Sarkozy forderte ein gemeinschaftliches Asylsystem der EU. Das bedeute vor allem ein gemeinsames Asylverfahren und einen einheitlichen Status für Asylwerber. Es führe zu Migration zwischen den EU-Ländern, wenn wie bisher unterschiedliche Bewertungen erfolgten. Dazu sei aber insbesondere ein einheitlicher Katalog sicherer Drittstaaten, also Staaten die nicht EU-Mitglieder sind, nötig.
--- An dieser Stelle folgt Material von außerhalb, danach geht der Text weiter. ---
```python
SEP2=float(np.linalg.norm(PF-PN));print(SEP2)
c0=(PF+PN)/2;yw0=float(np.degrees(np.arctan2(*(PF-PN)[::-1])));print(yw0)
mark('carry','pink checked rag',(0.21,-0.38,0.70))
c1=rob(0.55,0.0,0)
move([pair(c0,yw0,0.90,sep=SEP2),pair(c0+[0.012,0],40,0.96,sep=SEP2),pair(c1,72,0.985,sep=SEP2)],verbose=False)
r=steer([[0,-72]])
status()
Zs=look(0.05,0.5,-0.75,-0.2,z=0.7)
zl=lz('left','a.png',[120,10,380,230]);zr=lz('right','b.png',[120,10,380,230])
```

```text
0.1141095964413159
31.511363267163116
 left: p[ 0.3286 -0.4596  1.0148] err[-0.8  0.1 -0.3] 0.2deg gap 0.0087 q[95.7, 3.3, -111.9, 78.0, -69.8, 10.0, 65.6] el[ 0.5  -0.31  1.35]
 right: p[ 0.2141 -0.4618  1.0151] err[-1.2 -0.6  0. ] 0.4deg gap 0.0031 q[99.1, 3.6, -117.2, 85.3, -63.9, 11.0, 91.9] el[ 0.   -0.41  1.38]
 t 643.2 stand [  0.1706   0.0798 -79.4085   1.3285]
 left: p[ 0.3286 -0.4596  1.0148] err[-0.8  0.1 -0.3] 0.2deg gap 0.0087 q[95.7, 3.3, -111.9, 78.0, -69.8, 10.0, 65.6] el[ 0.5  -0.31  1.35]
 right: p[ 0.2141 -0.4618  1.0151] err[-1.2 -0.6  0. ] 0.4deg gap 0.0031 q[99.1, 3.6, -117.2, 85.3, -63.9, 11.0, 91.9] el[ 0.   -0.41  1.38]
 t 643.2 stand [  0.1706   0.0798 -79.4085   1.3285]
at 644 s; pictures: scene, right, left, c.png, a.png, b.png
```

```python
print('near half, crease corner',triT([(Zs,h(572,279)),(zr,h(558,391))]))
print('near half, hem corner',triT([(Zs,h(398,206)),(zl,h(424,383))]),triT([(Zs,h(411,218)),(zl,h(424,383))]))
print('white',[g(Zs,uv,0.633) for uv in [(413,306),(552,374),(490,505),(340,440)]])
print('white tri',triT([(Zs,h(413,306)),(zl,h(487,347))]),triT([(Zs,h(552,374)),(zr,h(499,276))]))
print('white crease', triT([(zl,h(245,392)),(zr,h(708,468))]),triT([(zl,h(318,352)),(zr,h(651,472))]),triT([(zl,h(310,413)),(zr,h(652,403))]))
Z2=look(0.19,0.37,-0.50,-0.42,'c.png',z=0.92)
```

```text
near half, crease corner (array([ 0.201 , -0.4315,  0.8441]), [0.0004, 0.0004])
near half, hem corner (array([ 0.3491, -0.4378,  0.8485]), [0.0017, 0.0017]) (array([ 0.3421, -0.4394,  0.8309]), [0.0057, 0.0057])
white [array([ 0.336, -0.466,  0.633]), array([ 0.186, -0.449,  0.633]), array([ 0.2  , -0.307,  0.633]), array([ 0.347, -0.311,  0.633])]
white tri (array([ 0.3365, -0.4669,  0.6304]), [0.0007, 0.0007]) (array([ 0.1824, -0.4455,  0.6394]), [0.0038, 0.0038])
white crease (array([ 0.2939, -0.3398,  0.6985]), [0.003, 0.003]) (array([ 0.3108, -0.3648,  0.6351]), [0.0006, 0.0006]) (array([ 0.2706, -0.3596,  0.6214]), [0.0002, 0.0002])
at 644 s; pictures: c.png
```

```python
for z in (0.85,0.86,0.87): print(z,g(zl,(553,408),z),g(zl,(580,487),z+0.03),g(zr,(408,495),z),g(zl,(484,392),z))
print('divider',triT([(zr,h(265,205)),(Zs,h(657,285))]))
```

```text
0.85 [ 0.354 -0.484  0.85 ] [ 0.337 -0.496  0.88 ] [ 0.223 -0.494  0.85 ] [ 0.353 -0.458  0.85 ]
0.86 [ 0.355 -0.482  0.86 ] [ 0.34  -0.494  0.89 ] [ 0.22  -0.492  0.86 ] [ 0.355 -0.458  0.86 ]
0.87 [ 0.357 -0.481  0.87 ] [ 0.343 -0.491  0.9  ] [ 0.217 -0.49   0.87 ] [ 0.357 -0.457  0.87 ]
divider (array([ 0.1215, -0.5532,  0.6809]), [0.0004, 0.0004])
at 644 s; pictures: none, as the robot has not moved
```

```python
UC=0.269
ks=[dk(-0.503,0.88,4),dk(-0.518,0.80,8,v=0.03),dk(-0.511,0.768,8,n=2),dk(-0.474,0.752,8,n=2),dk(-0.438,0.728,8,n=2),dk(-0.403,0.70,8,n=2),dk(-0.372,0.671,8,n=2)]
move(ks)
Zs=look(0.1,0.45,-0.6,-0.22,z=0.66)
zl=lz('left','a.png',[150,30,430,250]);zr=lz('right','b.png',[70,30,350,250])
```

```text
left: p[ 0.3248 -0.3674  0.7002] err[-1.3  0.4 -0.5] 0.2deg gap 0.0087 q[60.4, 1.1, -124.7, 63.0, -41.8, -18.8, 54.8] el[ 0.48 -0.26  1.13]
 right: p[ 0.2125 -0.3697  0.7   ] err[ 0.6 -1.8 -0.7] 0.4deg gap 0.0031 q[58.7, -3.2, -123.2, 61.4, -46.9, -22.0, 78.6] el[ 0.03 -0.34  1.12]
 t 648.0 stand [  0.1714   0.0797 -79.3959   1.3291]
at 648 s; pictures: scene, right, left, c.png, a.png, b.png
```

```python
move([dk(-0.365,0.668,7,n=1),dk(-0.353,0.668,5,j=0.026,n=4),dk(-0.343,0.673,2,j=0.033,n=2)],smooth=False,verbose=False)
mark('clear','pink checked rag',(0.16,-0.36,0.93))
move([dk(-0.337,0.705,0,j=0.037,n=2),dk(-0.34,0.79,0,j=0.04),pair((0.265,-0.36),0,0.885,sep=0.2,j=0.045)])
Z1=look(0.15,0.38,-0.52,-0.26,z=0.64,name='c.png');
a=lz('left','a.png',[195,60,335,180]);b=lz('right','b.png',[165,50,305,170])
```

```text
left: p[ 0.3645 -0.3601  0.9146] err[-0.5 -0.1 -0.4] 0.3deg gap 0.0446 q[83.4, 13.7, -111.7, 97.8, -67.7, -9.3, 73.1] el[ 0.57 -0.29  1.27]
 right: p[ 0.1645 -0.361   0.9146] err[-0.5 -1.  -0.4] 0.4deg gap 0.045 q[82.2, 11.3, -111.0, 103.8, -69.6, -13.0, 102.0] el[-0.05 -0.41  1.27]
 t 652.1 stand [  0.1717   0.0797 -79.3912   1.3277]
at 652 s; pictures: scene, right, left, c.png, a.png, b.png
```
Wenn alle EU-Staaten den gleichen demokratischen Werten verpflichtet seien, müsse auch die Einschätzung, ob ein Land außerhalb der EU demokratisch ist und wie ein Asylantrag zu bewerten sei, einheitlich sein. Um einen gemeinsamen Informationsstand über alle fraglichen Staaten zu bekommen, sollten die Botschaften unter Koordination des EU-Vorsitzlandes vierteljährlich eine Bewertung der politischen Situation liefern.

Ausländer müssen "entfernt" werden
Um illegal in der Union befindliche Ausländer zu "entfernen", sollten systematisch "Gruppenflüge" organisiert werden, sagte Sarkozy. Bisher sei es nur eine kleine Gruppe von EU-Staaten, die in dieser Frage zusammen arbeite.